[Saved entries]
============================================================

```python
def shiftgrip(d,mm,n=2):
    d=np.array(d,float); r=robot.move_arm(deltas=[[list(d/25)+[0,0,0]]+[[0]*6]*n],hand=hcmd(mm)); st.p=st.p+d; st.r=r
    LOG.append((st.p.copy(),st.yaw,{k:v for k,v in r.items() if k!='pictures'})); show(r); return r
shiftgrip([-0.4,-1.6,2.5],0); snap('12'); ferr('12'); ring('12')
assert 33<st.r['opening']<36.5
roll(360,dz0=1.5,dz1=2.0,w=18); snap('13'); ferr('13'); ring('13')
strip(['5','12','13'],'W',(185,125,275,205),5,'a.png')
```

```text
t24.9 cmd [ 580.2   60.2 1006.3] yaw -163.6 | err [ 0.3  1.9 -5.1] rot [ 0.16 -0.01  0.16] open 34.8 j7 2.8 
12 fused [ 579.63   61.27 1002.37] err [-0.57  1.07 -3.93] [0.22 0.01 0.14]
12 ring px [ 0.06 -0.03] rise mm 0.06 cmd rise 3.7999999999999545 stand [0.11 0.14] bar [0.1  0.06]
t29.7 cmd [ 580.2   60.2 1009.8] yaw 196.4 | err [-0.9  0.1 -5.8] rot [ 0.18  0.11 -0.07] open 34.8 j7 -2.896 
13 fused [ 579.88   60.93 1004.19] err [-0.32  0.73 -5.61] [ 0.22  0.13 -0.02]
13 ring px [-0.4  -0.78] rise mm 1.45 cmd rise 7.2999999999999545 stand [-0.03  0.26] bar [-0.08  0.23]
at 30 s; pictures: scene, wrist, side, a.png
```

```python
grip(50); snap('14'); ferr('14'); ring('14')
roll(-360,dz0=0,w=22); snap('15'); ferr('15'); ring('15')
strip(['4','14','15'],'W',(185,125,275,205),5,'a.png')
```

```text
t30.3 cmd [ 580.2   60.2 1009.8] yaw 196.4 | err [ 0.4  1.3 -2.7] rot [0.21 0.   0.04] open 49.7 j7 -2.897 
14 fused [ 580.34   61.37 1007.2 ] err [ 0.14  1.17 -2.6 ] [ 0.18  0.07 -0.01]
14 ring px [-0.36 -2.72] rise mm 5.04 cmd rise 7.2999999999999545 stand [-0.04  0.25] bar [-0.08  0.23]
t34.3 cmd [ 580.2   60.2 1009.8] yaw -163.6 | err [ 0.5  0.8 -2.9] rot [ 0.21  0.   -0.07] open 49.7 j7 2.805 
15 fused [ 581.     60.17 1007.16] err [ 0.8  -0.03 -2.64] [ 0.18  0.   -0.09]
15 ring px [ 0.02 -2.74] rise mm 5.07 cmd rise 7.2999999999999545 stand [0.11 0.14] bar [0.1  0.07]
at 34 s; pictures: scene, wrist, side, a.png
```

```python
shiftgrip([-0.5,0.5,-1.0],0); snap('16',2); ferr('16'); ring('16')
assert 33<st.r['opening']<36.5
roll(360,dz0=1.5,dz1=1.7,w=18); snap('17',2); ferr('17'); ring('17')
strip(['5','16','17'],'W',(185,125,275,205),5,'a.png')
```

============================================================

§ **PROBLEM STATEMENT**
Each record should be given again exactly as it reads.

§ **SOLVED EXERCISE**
```python
def shiftgrip(d,mm,n=2):
    d=np.array(d,float); r=robot.move_arm(deltas=[[list(d/25)+[0,0,0]]+[[0]*6]*n],hand=hcmd(mm)); st.p=st.p+d; st.r=r
    LOG.append((st.p.copy(),st.yaw,{k:v for k,v in r.items() if k!='pictures'})); show(r); return r
shiftgrip([-0.4,-1.6,2.5],0); snap('12'); ferr('12'); ring('12')
assert 33<st.r['opening']<36.5
roll(360,dz0=1.5,dz1=2.0,w=18); snap('13'); ferr('13'); ring('13')
strip(['5','12','13'],'W',(185,125,275,205),5,'a.png')
```

```text
t24.9 cmd [ 580.2   60.2 1006.3] yaw -163.6 | err [ 0.3  1.9 -5.1] rot [ 0.16 -0.01  0.16] open 34.8 j7 2.8 
12 fused [ 579.63   61.27 1002.37] err [-0.57  1.07 -3.93] [0.22 0.01 0.14]
12 ring px [ 0.06 -0.03] rise mm 0.06 cmd rise 3.7999999999999545 stand [0.11 0.14] bar [0.1  0.06]
t29.7 cmd [ 580.2   60.2 1009.8] yaw 196.4 | err [-0.9  0.1 -5.8] rot [ 0.18  0.11 -0.07] open 34.8 j7 -2.896 
13 fused [ 579.88   60.93 1004.19] err [-0.32  0.73 -5.61] [ 0.22  0.13 -0.02]
13 ring px [-0.4  -0.78] rise mm 1.45 cmd rise 7.2999999999999545 stand [-0.03  0.26] bar [-0.08  0.23]
at 30 s; pictures: scene, wrist, side, a.png
```

```python
grip(50); snap('14'); ferr('14'); ring('14')
roll(-360,dz0=0,w=22); snap('15'); ferr('15'); ring('15')
strip(['4','14','15'],'W',(185,125,275,205),5,'a.png')
```

```text
t30.3 cmd [ 580.2   60.2 1009.8] yaw 196.4 | err [ 0.4  1.3 -2.7] rot [0.21 0.   0.04] open 49.7 j7 -2.897 
14 fused [ 580.34   61.37 1007.2 ] err [ 0.14  1.17 -2.6 ] [ 0.18  0.07 -0.01]
14 ring px [-0.36 -2.72] rise mm 5.04 cmd rise 7.2999999999999545 stand [-0.04  0.25] bar [-0.08  0.23]
t34.3 cmd [ 580.2   60.2 1009.8] yaw -163.6 | err [ 0.5  0.8 -2.9] rot [ 0.21  0.   -0.07] open 49.7 j7 2.805 
15 fused [ 581.     60.17 1007.16] err [ 0.8  -0.03 -2.64] [ 0.18  0.   -0.09]
15 ring px [ 0.02 -2.74] rise mm 5.07 cmd rise 7.2999999999999545 stand [0.11 0.14] bar [0.1  0.07]
at 34 s; pictures: scene, wrist, side, a.png
```

```python
shiftgrip([-0.5,0.5,-1.0],0); snap('16',2); ferr('16'); ring('16')
assert 33<st.r['opening']<36.5
roll(360,dz0=1.5,dz1=1.7,w=18); snap('17',2); ferr('17'); ring('17')
strip(['5','16','17'],'W',(185,125,275,205),5,'a.png')
```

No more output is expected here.